The Guadalupe in Yucatan

The cult of the Virgin of Guadalupe only arrived in Yucatan during the second half of the 18th century, and there are few Colonial-era paintings of this advocation surviving in the state. Two Guadalupan canvases of fine quality are housed in Merida Cathedral and in the Conciliar Seminary of Our Lady of the Rosary and St. Ildefonso, a training college for priests located on 18th Street and 17th in the beautiful Itzimná area of Merida. 

Both paintings are signed by the acclaimed artist Miguel Cabrera, and together with the four oils in the main reredos of the church in Tecoh, they comprise the only works signed by this painter so far identified in Yucatan.

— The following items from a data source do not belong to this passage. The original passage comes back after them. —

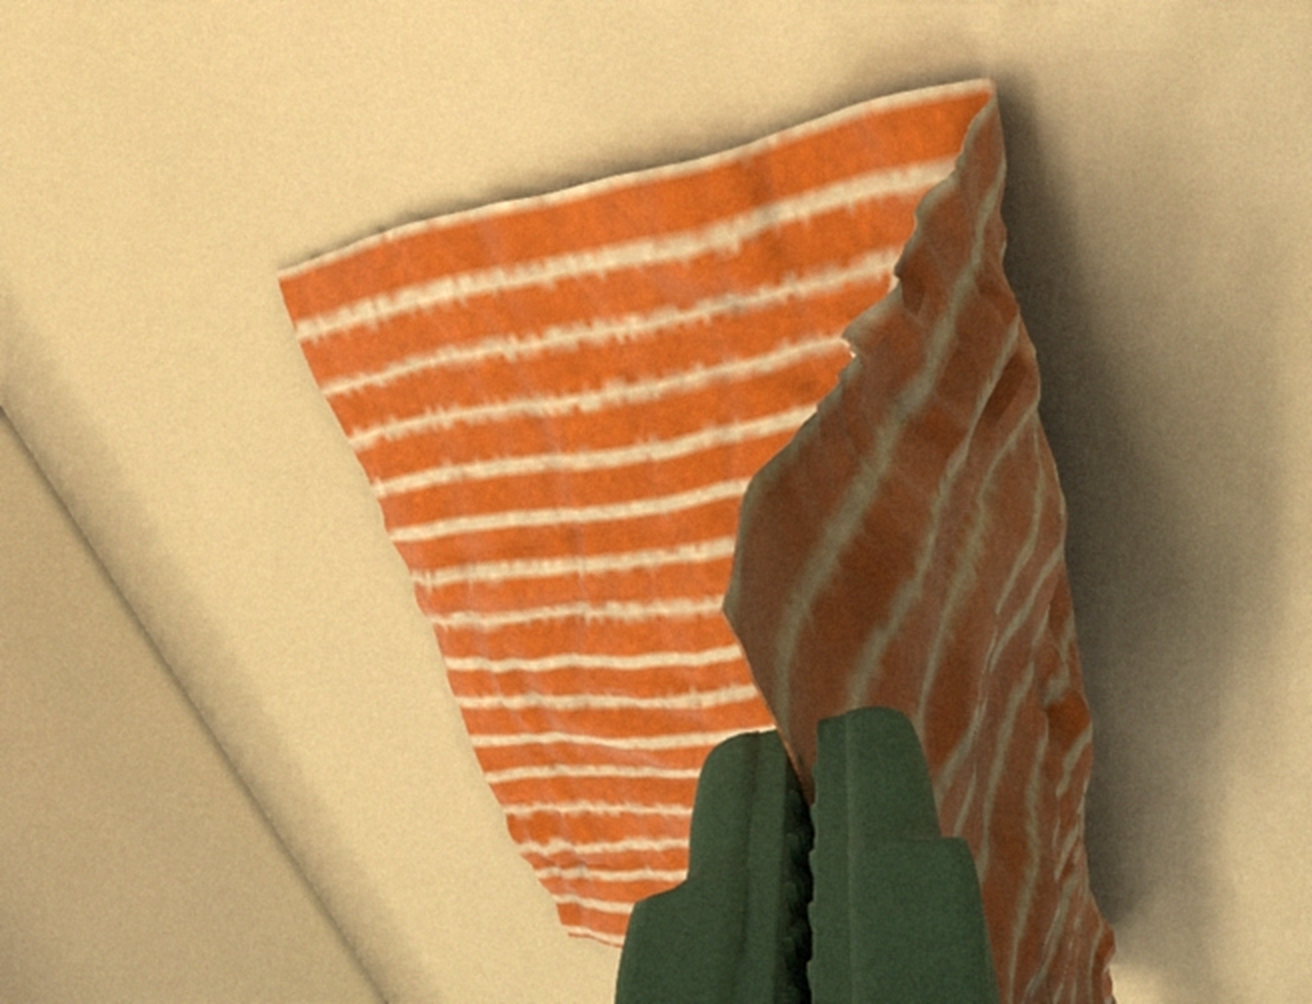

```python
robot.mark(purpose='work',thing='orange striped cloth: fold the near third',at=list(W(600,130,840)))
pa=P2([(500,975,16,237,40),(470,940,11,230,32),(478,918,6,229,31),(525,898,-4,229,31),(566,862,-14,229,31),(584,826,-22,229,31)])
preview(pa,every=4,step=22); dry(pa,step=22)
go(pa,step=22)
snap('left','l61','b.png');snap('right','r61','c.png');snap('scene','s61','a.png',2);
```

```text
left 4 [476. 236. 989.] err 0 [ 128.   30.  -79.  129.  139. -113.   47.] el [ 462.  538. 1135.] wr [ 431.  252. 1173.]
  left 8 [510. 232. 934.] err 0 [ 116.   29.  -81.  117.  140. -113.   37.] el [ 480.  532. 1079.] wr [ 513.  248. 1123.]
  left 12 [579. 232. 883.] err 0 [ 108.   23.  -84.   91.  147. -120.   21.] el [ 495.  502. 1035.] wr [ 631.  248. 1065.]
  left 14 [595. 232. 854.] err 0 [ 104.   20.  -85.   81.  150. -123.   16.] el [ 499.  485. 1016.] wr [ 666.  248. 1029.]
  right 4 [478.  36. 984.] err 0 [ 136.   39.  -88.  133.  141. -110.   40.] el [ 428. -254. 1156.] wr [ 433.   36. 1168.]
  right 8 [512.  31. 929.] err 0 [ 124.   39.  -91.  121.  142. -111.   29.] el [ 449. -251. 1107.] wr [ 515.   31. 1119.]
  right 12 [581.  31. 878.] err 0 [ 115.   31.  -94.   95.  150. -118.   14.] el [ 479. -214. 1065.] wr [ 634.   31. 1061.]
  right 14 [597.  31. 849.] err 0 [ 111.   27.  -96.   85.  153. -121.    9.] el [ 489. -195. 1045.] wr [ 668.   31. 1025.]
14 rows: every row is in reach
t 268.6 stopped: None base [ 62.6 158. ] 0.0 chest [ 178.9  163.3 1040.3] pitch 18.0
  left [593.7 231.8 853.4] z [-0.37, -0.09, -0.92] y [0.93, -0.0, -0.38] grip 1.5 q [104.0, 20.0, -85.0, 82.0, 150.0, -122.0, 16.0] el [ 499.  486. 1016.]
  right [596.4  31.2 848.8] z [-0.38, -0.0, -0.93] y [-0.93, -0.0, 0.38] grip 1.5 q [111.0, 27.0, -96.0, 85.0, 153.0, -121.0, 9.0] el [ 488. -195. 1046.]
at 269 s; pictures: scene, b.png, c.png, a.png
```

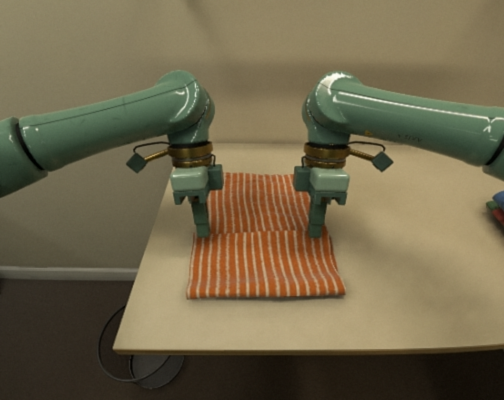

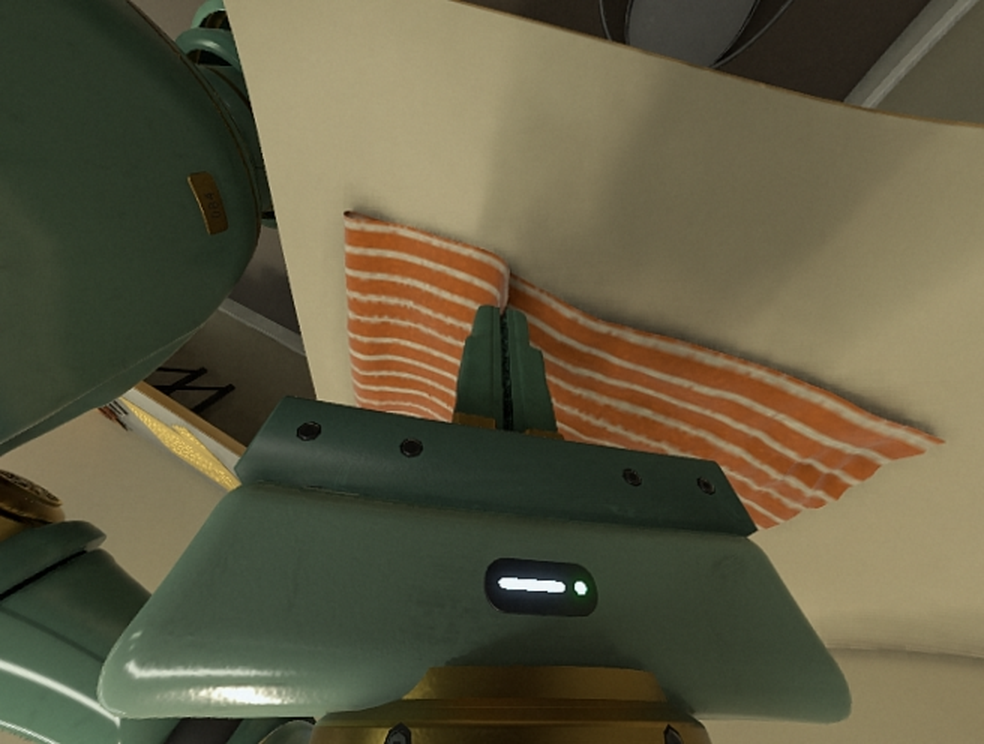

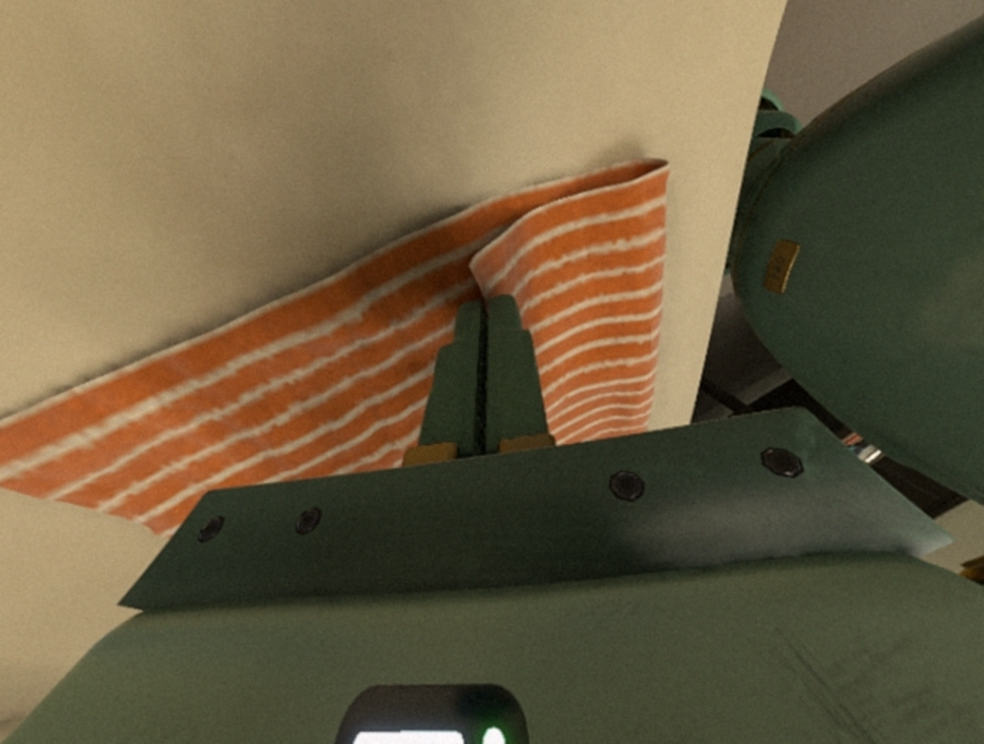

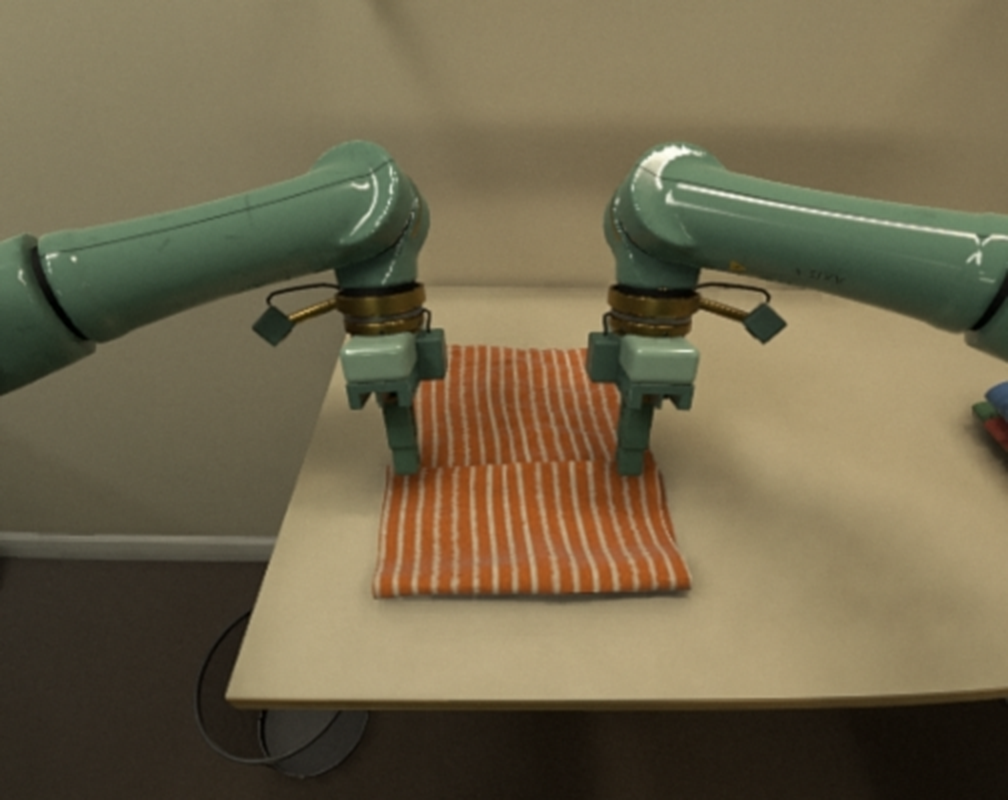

For many years, the Guadalupe in the Cathedral, dated 1762, presided over the Chapter House of the ancient church. Since restoration in 2023, it has been in the safekeeping of the Archdiocese. The picture is of medium size and depicts Mary full-length, with her traditional iconography, on a soft green background. 

Meanwhile, the Virgin of Guadalupe in the Conciliar Seminary hangs in the “Manuel Castro Ruiz” room, also called the “Baroque Room”, which is not usually open to the public. It is similar in size to the original image of the Guadalupe which is venerated in the Basilica at Tepeyac. The signature of the artist and the year it was painted can be seen at the bottom left. Pope John Paul II prayed in front of this painting during his stay at the Seminary in August 1993. 

In the interior of the parish church of Our Lady of Lourdes, located on 65th Street, between 36th and 38th in the center of Merida, a third painting of the Virgin of Guadalupe is displayed for public veneration. It was done in oils by the artist Pedro Cardeña Alpuche in the 1950s. 

This 20th-century Yucatecan artist was a restorer, sculptor and painter. For many years he dedicated himself to sacred art, creating works in various churches within the Archdiocese of Yucatan, including the Cathedral. In 1957 he painted the interior of the chapel, now gone, of the Servants of Mary, a congregation of nuns located at that time on 59th Street between 54th and 56th in the city’s Historic Downtown.

In the sacristies of the churches of St. Christopher and St. John the Baptist in Merida, there are other Guadalupan canvases, possibly from the late 18th or early 19th centuries, but they are more homegrown, and of lesser quality that those mentioned above.